I have to say I agree with that last remark, attributed to Richard LeBaron. The surprising thing is that any of this stuff had to be written at all, by anyone, but I suppose it is part of the job to supply a running commentary. I see on re-reading my original entry in this file I did not refer to Winston Churchill. This was because I assumed every reader here would be fully informed of his history. However it is naturally necessary to be familiar with this and the details of the 2 world wars to understand where we are now. Those with a knowledge of relationships at the top level during this period are now mostly dead and unfortunately the records do not fully reflect the reality. The idea that Britain was 'begging' the US for support, and to enter the war against Hitler and Japan is misleading. The problem was for those US political leaders who understood the situation only too well to convince the US public and their political opponents to commit lives and national treasure; and who can blame those who were reticent when the blood was still drying from WWI. The support was unstinting long before Pearl Harbour. The return of Winston Churchill's bust to Britain by Obama was better than removing it to a less prestigious location and was more a symbolic change from GWB's Whitehouse image than anything to do with UK/US relations.

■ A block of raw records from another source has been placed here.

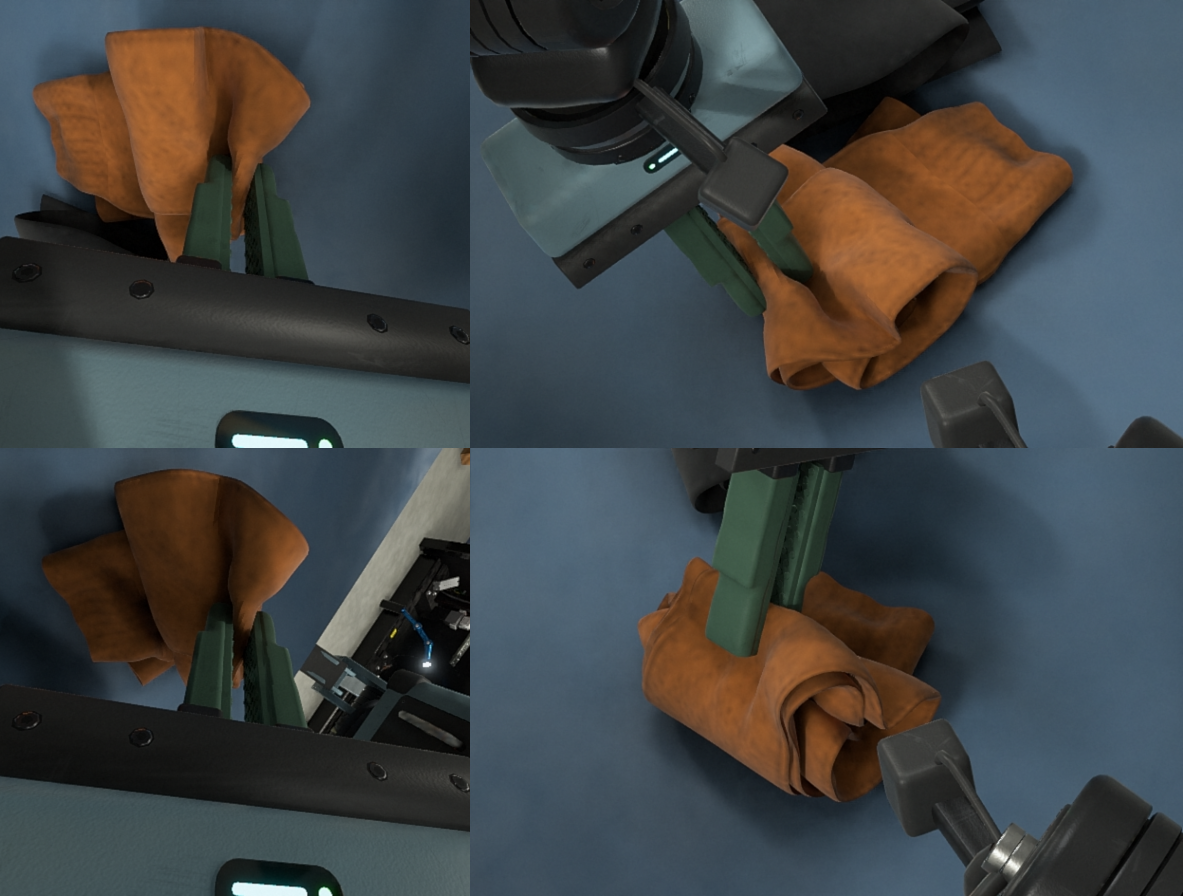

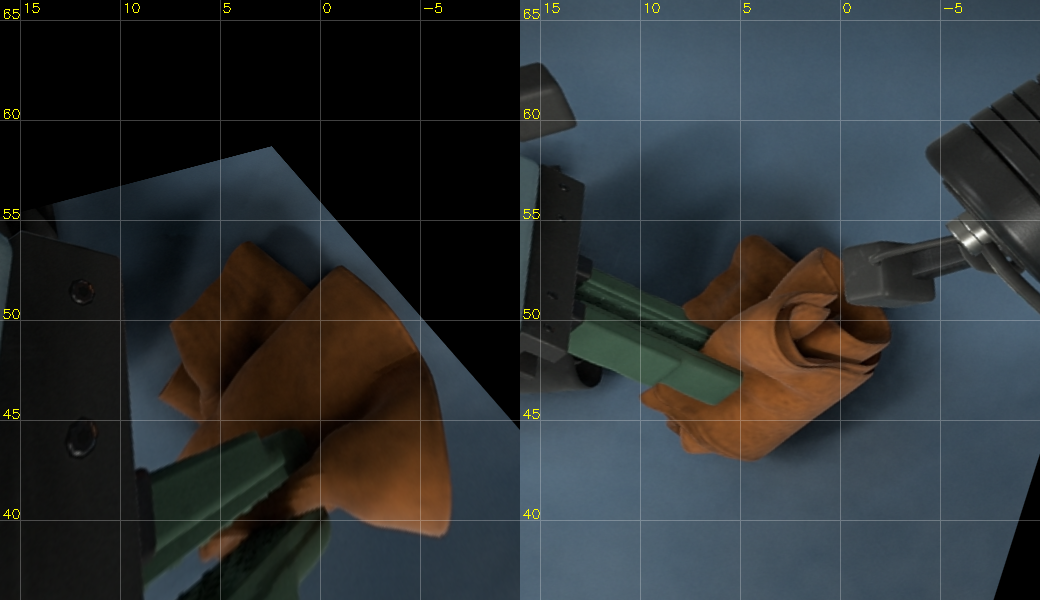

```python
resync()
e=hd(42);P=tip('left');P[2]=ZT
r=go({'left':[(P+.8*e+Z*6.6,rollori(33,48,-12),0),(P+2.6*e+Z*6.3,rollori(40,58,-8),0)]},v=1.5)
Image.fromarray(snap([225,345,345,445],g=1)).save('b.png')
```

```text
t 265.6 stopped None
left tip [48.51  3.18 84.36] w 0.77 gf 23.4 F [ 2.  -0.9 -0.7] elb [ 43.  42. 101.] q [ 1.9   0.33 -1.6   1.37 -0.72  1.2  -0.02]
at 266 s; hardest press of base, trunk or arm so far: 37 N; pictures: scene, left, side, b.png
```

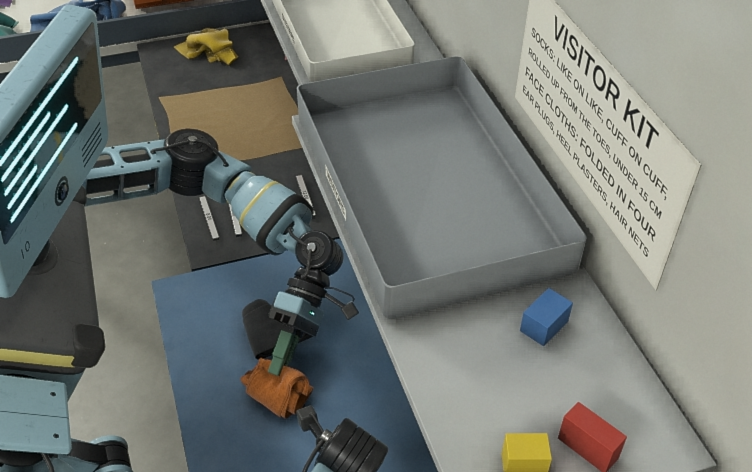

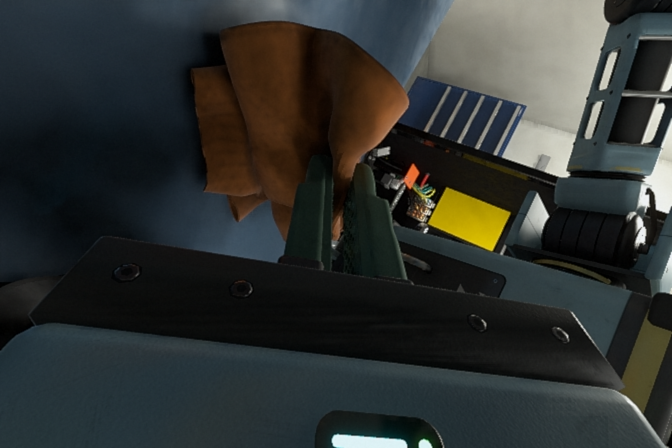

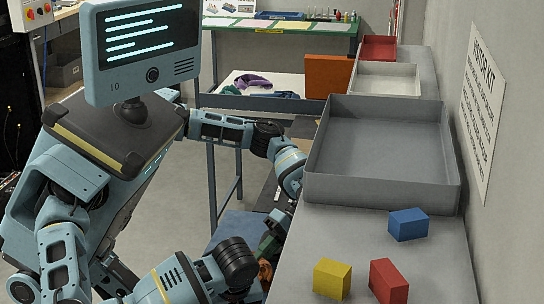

All this stuff will blow over. Of far more consequence is the fact that the USofA are in deep trouble on a great many fronts. That will not blow over. When a big nation is in big trouble the effects can cause waves that batter the world. Mr Assange will have stirred the paranoia pot and in so doing caused more angst in those already suffering. It will be up to those not with this disease but nevertheless aware and sensitive to those who are susceptible to calm any wheel-wobble. The US will need good relations with Britain more than it ever did for many decades.